To assist in in his rhetoric modes, King utilizes logos to communicate that people should have enough to love rather than hate. As indicated by Candlin et al. (4), logos are the logic behind an argument and supporting evidence. It is a persuasive technique to persuade a reader to a stated point of view. He uses logic as a form of reasoning, and he reasons that each person should understand humanity which helps the reader to relate to being offered a bad check. He says "Along the way of life, someone must have sense enough and morality enough to cut off the chain of hate" (King 121). King implies that by envisioning the morality of love to the focus of human life, the society will be able to love. While offering the alternatives to non-violence means, King effectively uses logos to tell the White Americans why Non-violent ways to seek justice and improved racial conditions than violent means. He persuades the readers how non-violence means have been used in the generation of Mohandas k. Gandhi to free the Indian people from British Empire domination. He continues to support the non-violence method to equality by indicating that it is friendlier since it only opposes the evil and it is passive and uses non-aggressive means in the sense that people are not aggressive and hostile towards their enemies.
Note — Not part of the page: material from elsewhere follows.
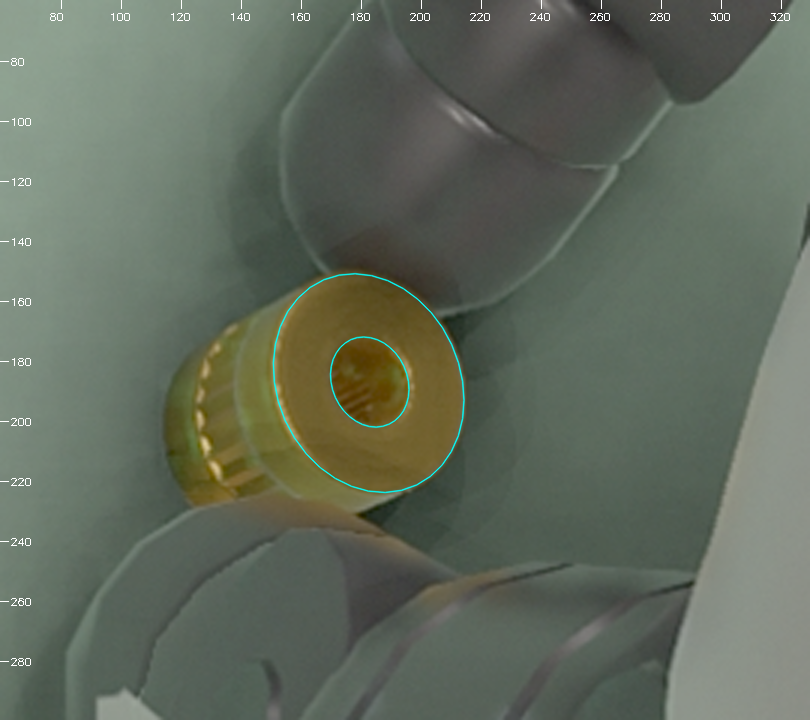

His persuasion makes the reader understand that the Black people are mindful of others while humanely seeking peace and justice.

In summary, Martin Luther King Jr. wrote Nonviolence and Racial Justice to communicate the choices that the Black Americans have made in their struggle for racial justice, which is the use of non-violence ways. King also illustrates a structure that highlights the plight of the Blacks and their strategies to seek racial desegregation. He manages to convey his ideas through a rhetoric language to inspire an ethnic group that has not given up their struggles for equality and also tries to make the White people bitterly ashamed of their cruel actions towards the Black people. He demonstrates how the Black has chosen the path that does not seek to shame the enemy but to create friendship and understanding. They opt to be non-cooperative to legal laws that degrade them and boycott to awaken a sense of morality in the opponent. Kings efficient utilization of rhetoric devices such as pathos, ethos, and logos to communicate human solidarity reveals the reason why King's piece of writing has been able to gain significant interest in various fields of studies.

Works Cited

Candlin, Christopher N., Peter Crompton, and Basil Hatim. "Logos, Ethos, Pathos, and Logical Fallacies." Equinox Publishing (2015).

Harris, Robert A. Writing with clarity and style: A guide to rhetorical devices for contemporary writers. Taylor & Francis, 2016.

Malcolm, X. "Michael McLean July 18, 2008 APUSH Summer Essay."